Under the stockbroker ownership model the main role of the NZX was to operate an efficient market. The exchange did almost nothing to promote the market from either a listing or investor perspective - this was the responsibility of member brokers.

The mutual model was a disaster during the 1980s. The sharemarket was almost totally unregulated and a large number of companies collapsed after the October 1987 crash including three top 10 companies, Chase, Equiticorp and Renouf Corporation.

More than 100 listed companies went bust and between December 1986 and the end of 1996 the total number of domestic listed companies plunged from 273 to 130 (see table).

No other world market experienced such a dramatic decline in listings.

If any group can be accused of sacrificing the integrity of the market for its own self-interests, it is the stockbroking sector during the 1980s and early 1990s.

By the end of 1996 the total value of all domestic listed companies had increased from $42.4 billion a decade earlier to $54.7 billion but this was totally due to the listing of Telecom.

At that stage Telecom had a market value of $13.6 billion representing 25 per cent of the value of all domestic listed companies.

At the end of 1996 two other former publicly owned companies, Power NZ (now part of Vector) and Tranz Rail (now called Toll NZ), had appeared in the top 10 list.

The subsequent poor performance of the December 1996 top 10 list cannot be attributed to the NZX. Telecom has shrunk in value by 30 per cent; Carter Holt was worth only $3.6 billion when acquired by Graeme Hart; Brierley (BIL International) has left New Zealand and is now valued at only $2.1 billion; Fletcher Paper and Fletcher Energy have been sold overseas; Fletcher Forests is now called Tenon and worth only $200 million; Lion Nathan moved to Australia; and Toll NZ had a December 2006 value of only $600 million.

Fletcher Building is the only December 1996 top 10 company to maintain a primary NZX listing and to have grown in value.

One of the main features of the current top 10 list is that four of the top five - Telecom, Contact Energy, Auckland International Airport and Vector - are formerly state or semi-state owned.
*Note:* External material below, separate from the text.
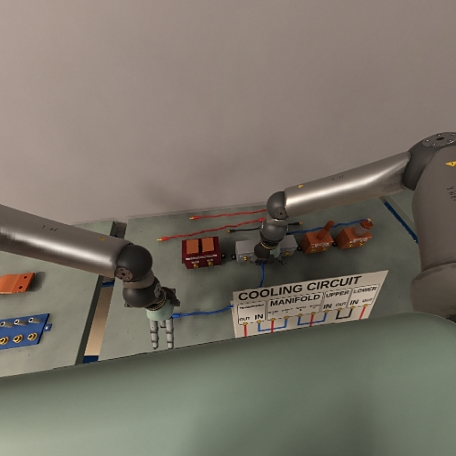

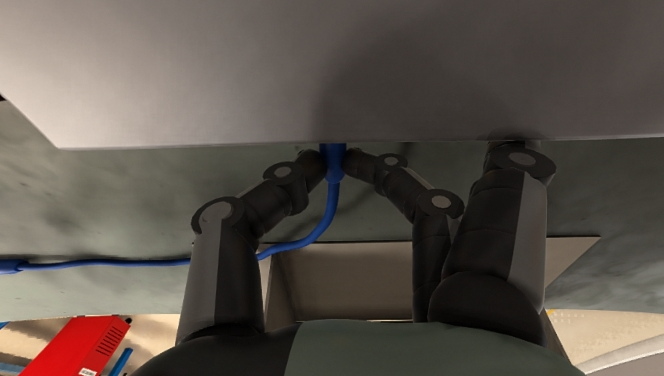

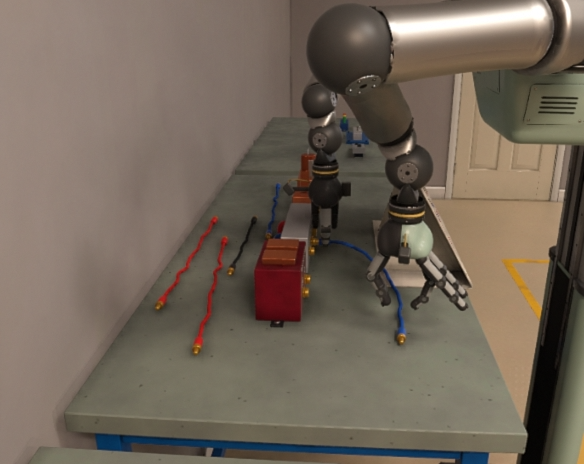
Guinness Peat is registered In Britain and Air New Zealand is in 11th place.

If the former state and semi-state owned companies are excluded, then the sharemarket is smaller than it was 20 years ago, both in terms of value and the number of companies listed.

The NZX is working hard to attract new listings but there are a limited number of controlling shareholders with the ambition and drive to list, particularly with private equity offering big dollars for acquisitions. Based on recent experience, the best prospects lie with state and semi-state owned companies.

Fonterra may list a part of its operations and there is the prospect of a number of technology IPOs in the months ahead. The appointment of Fonterra chairman Henry van der Heyden to the NZX board in 2005 should encourage the dairy giant to look at a partial NZX listing more favourably.

Although comparisons with December 1996 and December 1986 are depressing, the sharemarket has made good progress in recent years. This is particularly so since the introduction of the Takeovers Code in 2001, the change in the NZX's ownership structure in 2003 and the emergence of a younger and more effective group of listed company managers. The operating performance of the top 10 companies has improved dramatically and one can confidently predict that there will be more value creation than destruction among the top 10 over the next decade.

Hopefully the younger generation will put more emphasis on long-term value creation and won't accept the first cash offer from an opportunistic bidder.

The NZX is making strong progress on a number of fronts including market information, funds management (Smartshares) and registry services (Link).

Annual market turnover has risen from just $4.8 billion in 1986 to $14.7 billion in 1996 and $36 billion last year.

This represented 56.6 per cent of total market capitalisation in 2006.

It is crystal clear that the NZX has performed substantially better under the demutualised model and Mark Weldon's stewardship.

But - more importantly - the best is probably still to come.